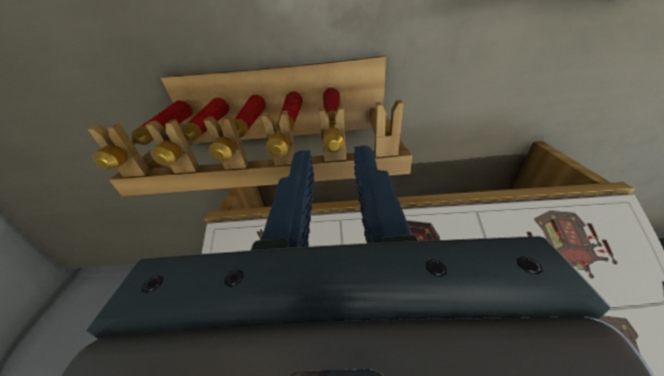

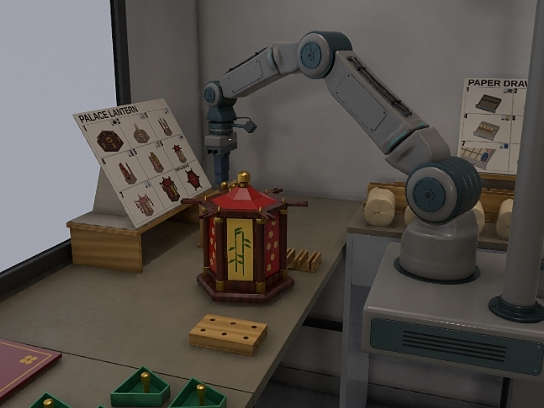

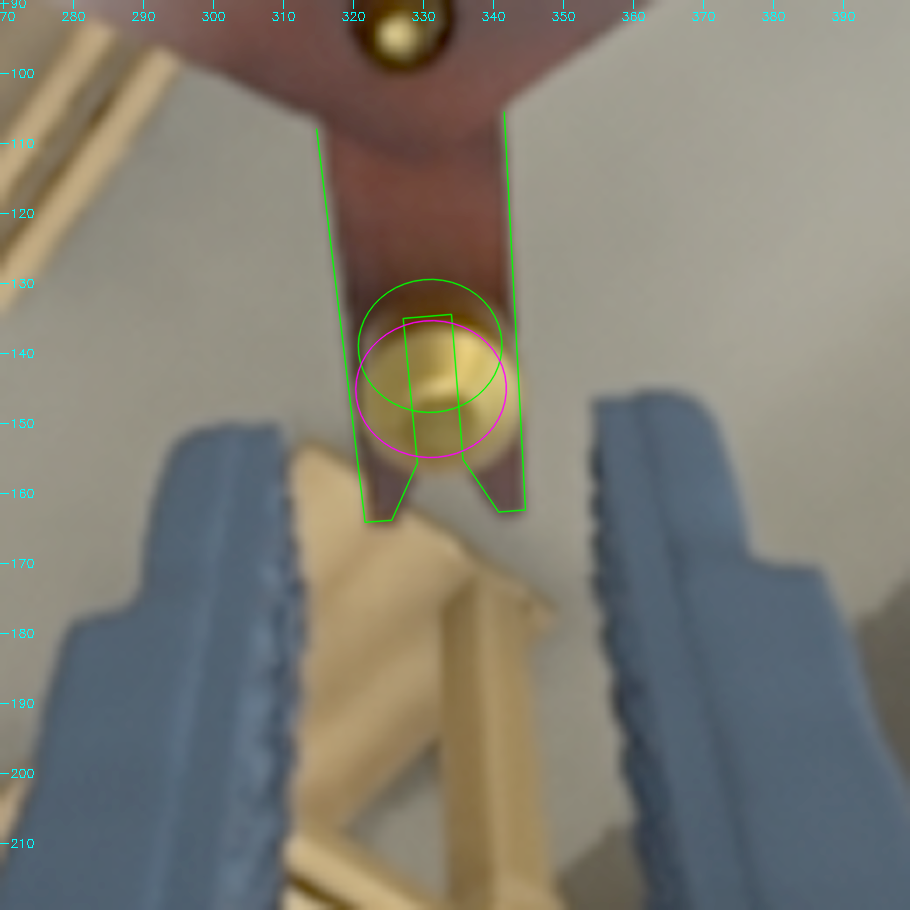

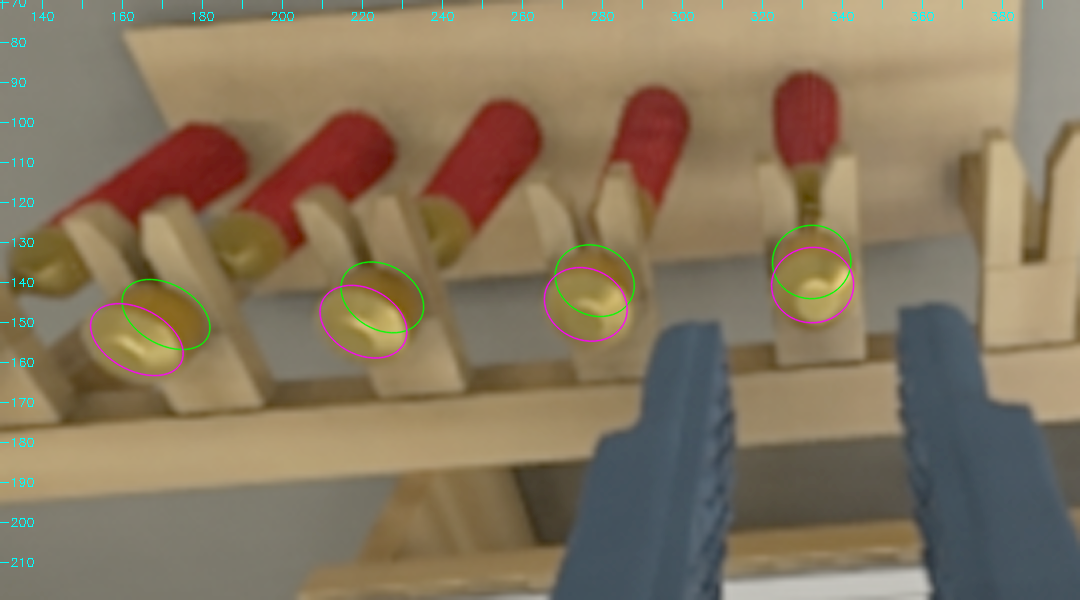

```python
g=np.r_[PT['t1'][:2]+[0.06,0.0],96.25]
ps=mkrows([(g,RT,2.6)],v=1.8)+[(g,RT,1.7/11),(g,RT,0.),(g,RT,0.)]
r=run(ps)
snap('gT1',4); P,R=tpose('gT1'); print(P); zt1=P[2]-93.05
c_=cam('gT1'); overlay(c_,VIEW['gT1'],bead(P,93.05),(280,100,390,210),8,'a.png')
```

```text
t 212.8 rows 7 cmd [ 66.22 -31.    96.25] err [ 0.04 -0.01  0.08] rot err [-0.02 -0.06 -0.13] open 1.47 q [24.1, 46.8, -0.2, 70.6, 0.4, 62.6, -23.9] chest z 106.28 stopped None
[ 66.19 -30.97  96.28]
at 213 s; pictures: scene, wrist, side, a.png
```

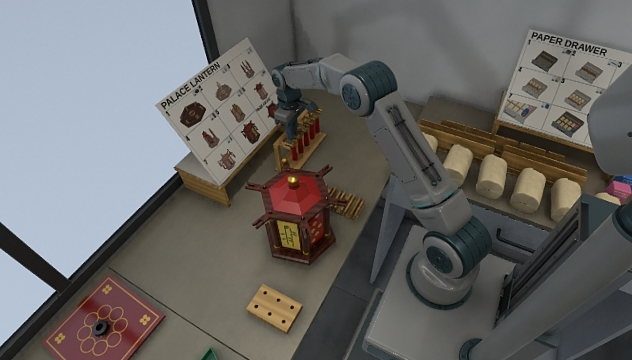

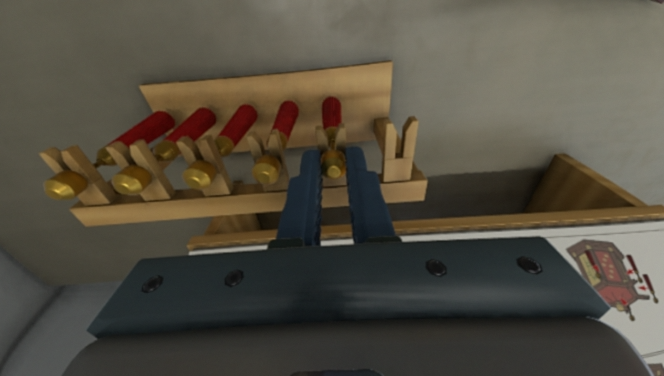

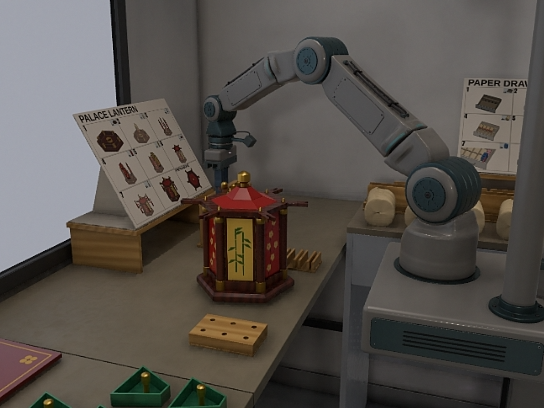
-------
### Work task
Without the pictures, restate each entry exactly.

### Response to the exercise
```python
g=np.r_[PT['t1'][:2]+[0.06,0.0],96.25]
ps=mkrows([(g,RT,2.6)],v=1.8)+[(g,RT,1.7/11),(g,RT,0.),(g,RT,0.)]
r=run(ps)
snap('gT1',4); P,R=tpose('gT1'); print(P); zt1=P[2]-93.05
c_=cam('gT1'); overlay(c_,VIEW['gT1'],bead(P,93.05),(280,100,390,210),8,'a.png')
```

```text
t 212.8 rows 7 cmd [ 66.22 -31.    96.25] err [ 0.04 -0.01  0.08] rot err [-0.02 -0.06 -0.13] open 1.47 q [24.1, 46.8, -0.2, 70.6, 0.4, 62.6, -23.9] chest z 106.28 stopped None
[ 66.19 -30.97  96.28]
at 213 s; pictures: scene, wrist, side, a.png
```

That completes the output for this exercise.